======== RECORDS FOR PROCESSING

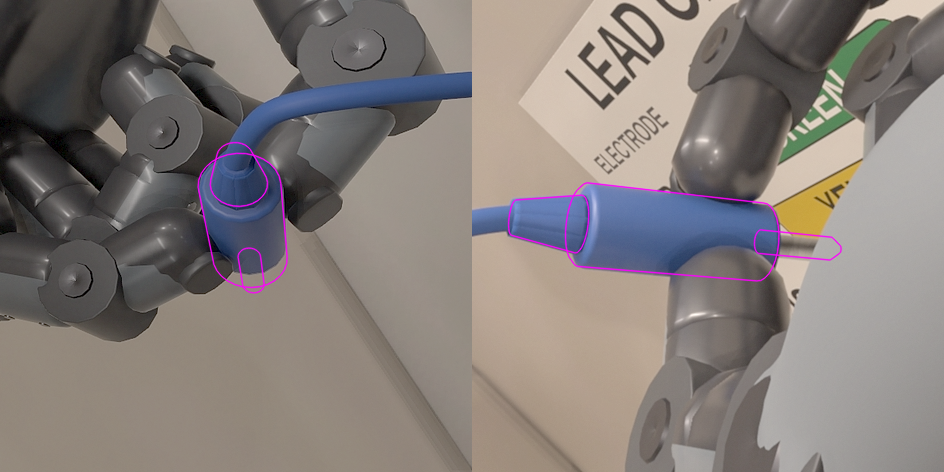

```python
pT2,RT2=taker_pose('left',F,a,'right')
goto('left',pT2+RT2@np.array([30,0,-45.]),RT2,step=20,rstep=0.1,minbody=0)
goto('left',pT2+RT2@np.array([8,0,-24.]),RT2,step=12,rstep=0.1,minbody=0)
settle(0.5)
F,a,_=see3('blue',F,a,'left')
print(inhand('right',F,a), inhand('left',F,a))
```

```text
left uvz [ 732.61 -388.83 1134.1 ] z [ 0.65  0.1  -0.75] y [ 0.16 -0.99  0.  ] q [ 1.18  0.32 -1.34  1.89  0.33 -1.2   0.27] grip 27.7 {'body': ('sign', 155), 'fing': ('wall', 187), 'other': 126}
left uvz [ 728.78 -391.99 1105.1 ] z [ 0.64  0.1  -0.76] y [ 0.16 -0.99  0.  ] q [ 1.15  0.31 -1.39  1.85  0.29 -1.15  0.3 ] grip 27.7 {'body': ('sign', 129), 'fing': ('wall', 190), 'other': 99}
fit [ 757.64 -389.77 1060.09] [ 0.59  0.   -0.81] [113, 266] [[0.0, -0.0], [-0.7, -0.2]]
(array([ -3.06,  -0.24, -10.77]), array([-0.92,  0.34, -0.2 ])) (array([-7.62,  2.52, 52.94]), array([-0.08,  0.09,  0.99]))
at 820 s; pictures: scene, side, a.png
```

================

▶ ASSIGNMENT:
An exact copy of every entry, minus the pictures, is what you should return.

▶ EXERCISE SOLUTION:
```python
pT2,RT2=taker_pose('left',F,a,'right')
goto('left',pT2+RT2@np.array([30,0,-45.]),RT2,step=20,rstep=0.1,minbody=0)
goto('left',pT2+RT2@np.array([8,0,-24.]),RT2,step=12,rstep=0.1,minbody=0)
settle(0.5)
F,a,_=see3('blue',F,a,'left')
print(inhand('right',F,a), inhand('left',F,a))
```

```text
left uvz [ 732.61 -388.83 1134.1 ] z [ 0.65  0.1  -0.75] y [ 0.16 -0.99  0.  ] q [ 1.18  0.32 -1.34  1.89  0.33 -1.2   0.27] grip 27.7 {'body': ('sign', 155), 'fing': ('wall', 187), 'other': 126}
left uvz [ 728.78 -391.99 1105.1 ] z [ 0.64  0.1  -0.76] y [ 0.16 -0.99  0.  ] q [ 1.15  0.31 -1.39  1.85  0.29 -1.15  0.3 ] grip 27.7 {'body': ('sign', 129), 'fing': ('wall', 190), 'other': 99}
fit [ 757.64 -389.77 1060.09] [ 0.59  0.   -0.81] [113, 266] [[0.0, -0.0], [-0.7, -0.2]]
(array([ -3.06,  -0.24, -10.77]), array([-0.92,  0.34, -0.2 ])) (array([-7.62,  2.52, 52.94]), array([-0.08,  0.09,  0.99]))
at 820 s; pictures: scene, side, a.png
```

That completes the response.